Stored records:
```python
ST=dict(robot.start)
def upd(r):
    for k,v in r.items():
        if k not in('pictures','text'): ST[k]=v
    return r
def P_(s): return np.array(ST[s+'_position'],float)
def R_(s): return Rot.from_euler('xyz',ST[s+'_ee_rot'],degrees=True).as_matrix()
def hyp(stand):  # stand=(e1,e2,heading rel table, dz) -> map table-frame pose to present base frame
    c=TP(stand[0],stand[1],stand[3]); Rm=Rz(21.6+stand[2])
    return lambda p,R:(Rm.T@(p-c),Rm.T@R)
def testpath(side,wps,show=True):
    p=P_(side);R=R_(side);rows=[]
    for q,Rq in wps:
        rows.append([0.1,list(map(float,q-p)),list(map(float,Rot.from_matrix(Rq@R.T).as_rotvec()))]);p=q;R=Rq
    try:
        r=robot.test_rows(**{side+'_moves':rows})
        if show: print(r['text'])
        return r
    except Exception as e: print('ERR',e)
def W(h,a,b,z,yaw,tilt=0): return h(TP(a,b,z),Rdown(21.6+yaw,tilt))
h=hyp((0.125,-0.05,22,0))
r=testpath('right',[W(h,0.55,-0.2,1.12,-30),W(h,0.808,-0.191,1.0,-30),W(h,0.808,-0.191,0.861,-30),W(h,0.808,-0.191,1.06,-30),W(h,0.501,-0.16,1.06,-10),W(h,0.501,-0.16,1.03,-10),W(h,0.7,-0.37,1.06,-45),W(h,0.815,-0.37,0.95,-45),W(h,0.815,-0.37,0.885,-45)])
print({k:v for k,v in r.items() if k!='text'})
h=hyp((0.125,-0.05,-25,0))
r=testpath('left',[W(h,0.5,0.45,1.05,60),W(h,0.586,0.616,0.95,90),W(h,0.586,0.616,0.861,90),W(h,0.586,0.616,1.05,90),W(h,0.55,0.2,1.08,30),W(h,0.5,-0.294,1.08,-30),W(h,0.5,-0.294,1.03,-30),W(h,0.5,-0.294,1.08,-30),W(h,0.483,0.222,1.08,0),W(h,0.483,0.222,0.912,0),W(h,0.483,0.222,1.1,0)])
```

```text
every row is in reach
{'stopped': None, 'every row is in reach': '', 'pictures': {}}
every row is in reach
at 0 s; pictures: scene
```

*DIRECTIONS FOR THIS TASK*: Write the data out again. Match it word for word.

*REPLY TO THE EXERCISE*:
```python
ST=dict(robot.start)
def upd(r):
    for k,v in r.items():
        if k not in('pictures','text'): ST[k]=v
    return r
def P_(s): return np.array(ST[s+'_position'],float)
def R_(s): return Rot.from_euler('xyz',ST[s+'_ee_rot'],degrees=True).as_matrix()
def hyp(stand):  # stand=(e1,e2,heading rel table, dz) -> map table-frame pose to present base frame
    c=TP(stand[0],stand[1],stand[3]); Rm=Rz(21.6+stand[2])
    return lambda p,R:(Rm.T@(p-c),Rm.T@R)
def testpath(side,wps,show=True):
    p=P_(side);R=R_(side);rows=[]
    for q,Rq in wps:
        rows.append([0.1,list(map(float,q-p)),list(map(float,Rot.from_matrix(Rq@R.T).as_rotvec()))]);p=q;R=Rq
    try:
        r=robot.test_rows(**{side+'_moves':rows})
        if show: print(r['text'])
        return r
    except Exception as e: print('ERR',e)
def W(h,a,b,z,yaw,tilt=0): return h(TP(a,b,z),Rdown(21.6+yaw,tilt))
h=hyp((0.125,-0.05,22,0))
r=testpath('right',[W(h,0.55,-0.2,1.12,-30),W(h,0.808,-0.191,1.0,-30),W(h,0.808,-0.191,0.861,-30),W(h,0.808,-0.191,1.06,-30),W(h,0.501,-0.16,1.06,-10),W(h,0.501,-0.16,1.03,-10),W(h,0.7,-0.37,1.06,-45),W(h,0.815,-0.37,0.95,-45),W(h,0.815,-0.37,0.885,-45)])
print({k:v for k,v in r.items() if k!='text'})
h=hyp((0.125,-0.05,-25,0))
r=testpath('left',[W(h,0.5,0.45,1.05,60),W(h,0.586,0.616,0.95,90),W(h,0.586,0.616,0.861,90),W(h,0.586,0.616,1.05,90),W(h,0.55,0.2,1.08,30),W(h,0.5,-0.294,1.08,-30),W(h,0.5,-0.294,1.03,-30),W(h,0.5,-0.294,1.08,-30),W(h,0.483,0.222,1.08,0),W(h,0.483,0.222,0.912,0),W(h,0.483,0.222,1.1,0)])
```

```text
every row is in reach
{'stopped': None, 'every row is in reach': '', 'pictures': {}}
every row is in reach
at 0 s; pictures: scene
```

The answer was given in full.